In another aspect, this disclosure is directed to a female coupling that includes: (a) a coupling body defining a longitudinal axis and an internal space; (b) a valve assembly disposed within the internal space and comprising a valve stem head and a valve sleeve (the valve sleeve may be movable, along the longitudinal axis, relative to the coupling body and the valve stem head to open and close a flow path through the female coupling); (c) a spring arranged to bias the valve sleeve against a seal member attached to the valve stem head to close the flow path through the female coupling; and (d) a mechanism coupled to the coupling body and configured to latch a mated male coupling to the female coupling. The mechanism may be movable between a latched arrangement and an unlatched arrangement. The valve stem head may include a protuberance or projection extending from a front face of the valve stem head along the longitudinal axis.

Such a female coupling may optionally include one or more of the following features. In some embodiments, the protuberance is T-shaped. Such a T-shaped protuberance may include two arms extending in opposite directions transverse to the longitudinal axis. In some embodiments, at least one arm of the two arms defines a notch in an outer profile of the at least one arm. In particular embodiments, each arm defines a notch in its outer profile. The seal member may be disposed on the front face of the valve stem head. The protuberance may extend through an opening in the seal member.

In another aspect, this disclosure is directed to a male coupling. The male coupling includes: (i) a coupling body defining a longitudinal axis and an internal space; and (ii) a valve member disposed within the internal space. The valve member is movable, along the longitudinal axis, relative to the coupling body to open and close a flow path through the male coupling. A front face of the valve member may defines an opening to a recess. The valve member may be rotatable, about the longitudinal axis, relative to the coupling body between a first position and a second position.

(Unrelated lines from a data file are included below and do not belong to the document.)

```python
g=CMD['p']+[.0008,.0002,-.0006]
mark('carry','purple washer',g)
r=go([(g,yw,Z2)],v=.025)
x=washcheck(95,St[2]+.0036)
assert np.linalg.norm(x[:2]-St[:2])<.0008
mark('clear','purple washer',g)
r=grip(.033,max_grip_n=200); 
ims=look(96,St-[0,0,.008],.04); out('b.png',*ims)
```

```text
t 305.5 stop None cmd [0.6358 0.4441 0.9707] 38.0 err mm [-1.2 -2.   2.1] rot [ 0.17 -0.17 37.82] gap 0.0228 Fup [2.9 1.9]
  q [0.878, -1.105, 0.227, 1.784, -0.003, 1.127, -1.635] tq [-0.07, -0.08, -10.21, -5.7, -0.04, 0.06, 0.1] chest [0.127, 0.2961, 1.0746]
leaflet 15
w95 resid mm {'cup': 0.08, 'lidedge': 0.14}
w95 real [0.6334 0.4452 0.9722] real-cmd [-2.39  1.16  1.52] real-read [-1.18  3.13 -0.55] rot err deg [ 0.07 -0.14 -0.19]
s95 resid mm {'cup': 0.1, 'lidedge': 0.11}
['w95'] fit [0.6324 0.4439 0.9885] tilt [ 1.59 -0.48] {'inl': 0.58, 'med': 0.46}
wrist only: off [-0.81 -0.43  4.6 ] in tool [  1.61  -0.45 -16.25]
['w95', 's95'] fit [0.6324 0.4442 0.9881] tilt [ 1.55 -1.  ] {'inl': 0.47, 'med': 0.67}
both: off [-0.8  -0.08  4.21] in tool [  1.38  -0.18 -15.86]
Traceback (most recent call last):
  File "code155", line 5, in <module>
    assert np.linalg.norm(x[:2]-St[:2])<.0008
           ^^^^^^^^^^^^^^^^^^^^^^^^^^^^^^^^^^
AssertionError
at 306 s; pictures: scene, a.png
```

Such a male coupling may optionally include one or more of the following features. The valve member may be movable along the longitudinal axis while the valve member is in the second position. The valve member may be prevented from moving along the longitudinal axis while the valve member is in the first position. The valve member may latch in the first position and/or may latch in the second position. In some embodiments, the male coupling is spring-less and includes no metal. In certain embodiments, the opening is oblong.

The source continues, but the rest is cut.